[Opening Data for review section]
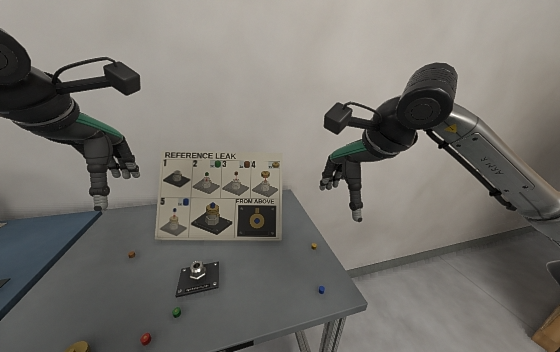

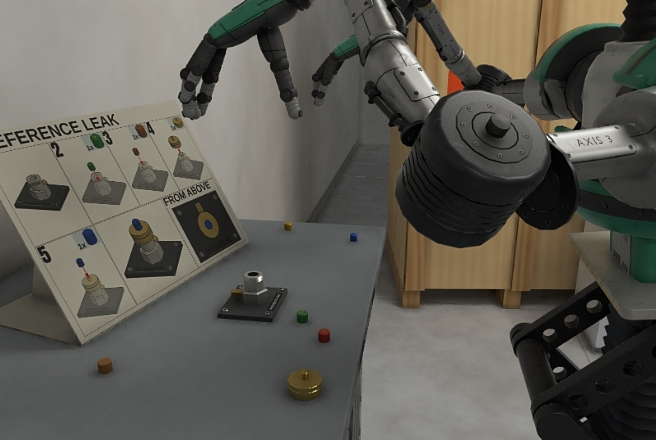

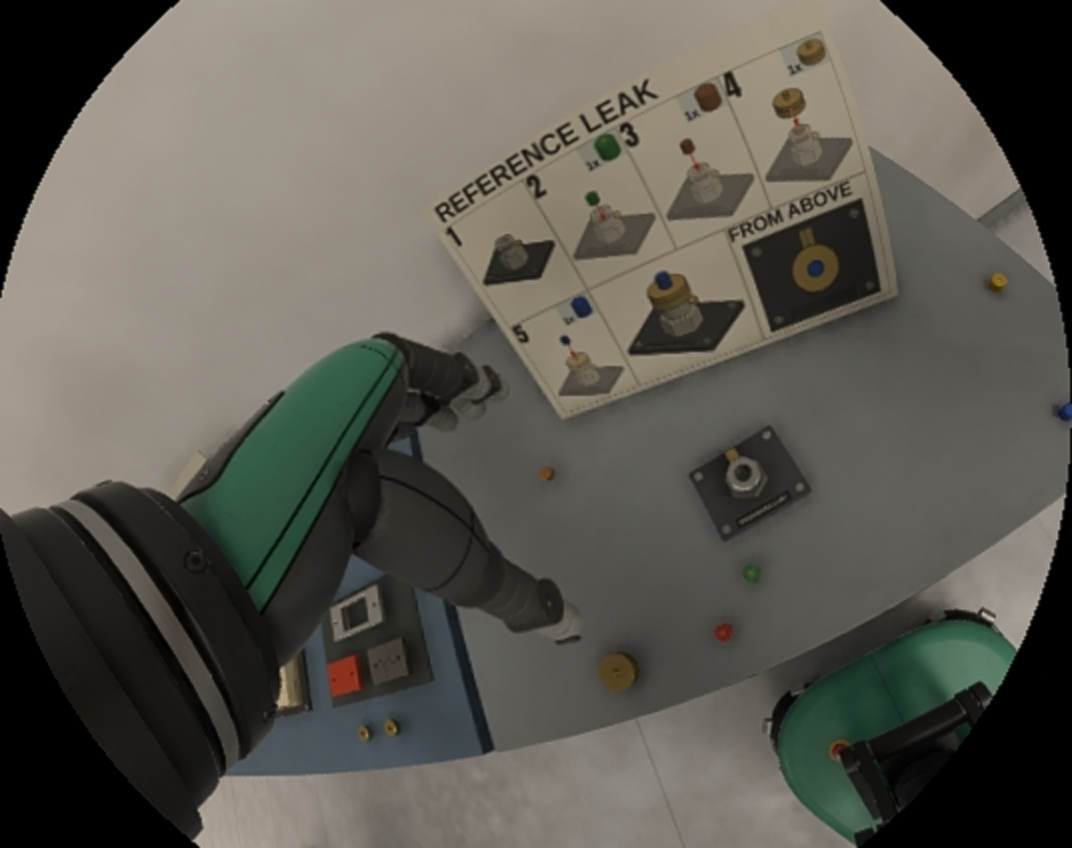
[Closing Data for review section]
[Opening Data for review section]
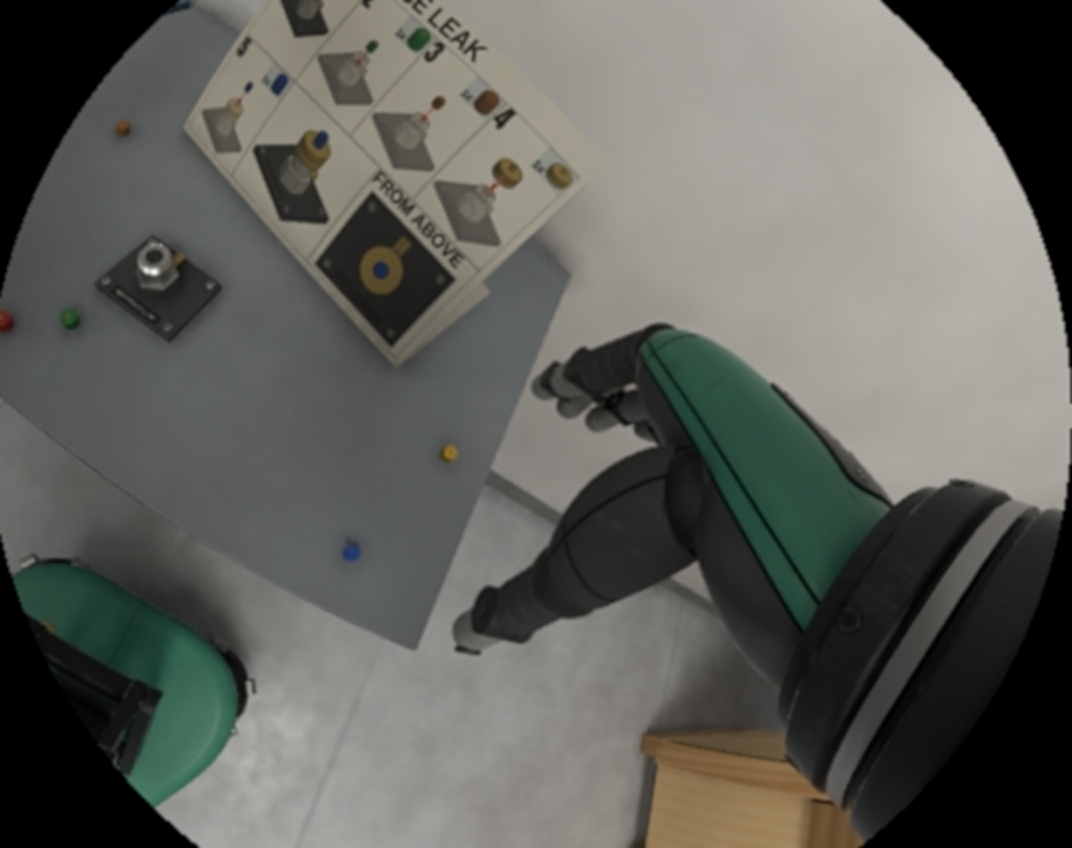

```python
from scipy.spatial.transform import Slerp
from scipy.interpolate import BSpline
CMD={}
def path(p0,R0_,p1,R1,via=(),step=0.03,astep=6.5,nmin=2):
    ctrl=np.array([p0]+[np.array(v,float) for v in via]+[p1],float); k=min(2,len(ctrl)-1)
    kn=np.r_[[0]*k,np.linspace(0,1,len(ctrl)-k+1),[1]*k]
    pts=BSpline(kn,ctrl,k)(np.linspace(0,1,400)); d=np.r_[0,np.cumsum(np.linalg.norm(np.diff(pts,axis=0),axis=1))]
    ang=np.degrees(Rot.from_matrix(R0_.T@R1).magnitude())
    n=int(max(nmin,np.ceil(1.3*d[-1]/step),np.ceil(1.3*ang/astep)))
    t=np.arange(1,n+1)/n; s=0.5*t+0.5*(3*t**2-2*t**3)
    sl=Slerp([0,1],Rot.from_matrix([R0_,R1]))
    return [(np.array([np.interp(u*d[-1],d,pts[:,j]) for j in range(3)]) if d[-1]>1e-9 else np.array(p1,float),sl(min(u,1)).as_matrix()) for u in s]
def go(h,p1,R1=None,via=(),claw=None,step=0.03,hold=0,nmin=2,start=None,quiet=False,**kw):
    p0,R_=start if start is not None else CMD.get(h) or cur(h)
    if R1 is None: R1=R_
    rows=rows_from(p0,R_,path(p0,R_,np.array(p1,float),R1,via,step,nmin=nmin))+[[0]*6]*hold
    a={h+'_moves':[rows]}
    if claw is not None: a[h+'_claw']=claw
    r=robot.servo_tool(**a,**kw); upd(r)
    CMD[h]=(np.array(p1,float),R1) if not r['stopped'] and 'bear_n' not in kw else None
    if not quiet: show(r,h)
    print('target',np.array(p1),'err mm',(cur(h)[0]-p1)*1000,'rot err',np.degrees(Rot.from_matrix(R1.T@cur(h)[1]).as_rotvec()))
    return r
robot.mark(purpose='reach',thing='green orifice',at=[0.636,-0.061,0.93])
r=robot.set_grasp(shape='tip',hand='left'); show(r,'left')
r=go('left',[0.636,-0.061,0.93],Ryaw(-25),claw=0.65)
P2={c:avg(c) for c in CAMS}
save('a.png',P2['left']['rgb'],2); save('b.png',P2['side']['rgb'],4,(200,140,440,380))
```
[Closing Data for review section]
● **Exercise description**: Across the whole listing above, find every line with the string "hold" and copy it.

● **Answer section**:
def go(h,p1,R1=None,via=(),claw=None,step=0.03,hold=0,nmin=2,start=None,quiet=False,**kw):
    rows=rows_from(p0,R_,path(p0,R_,np.array(p1,float),R1,via,step,nmin=nmin))+[[0]*6]*hold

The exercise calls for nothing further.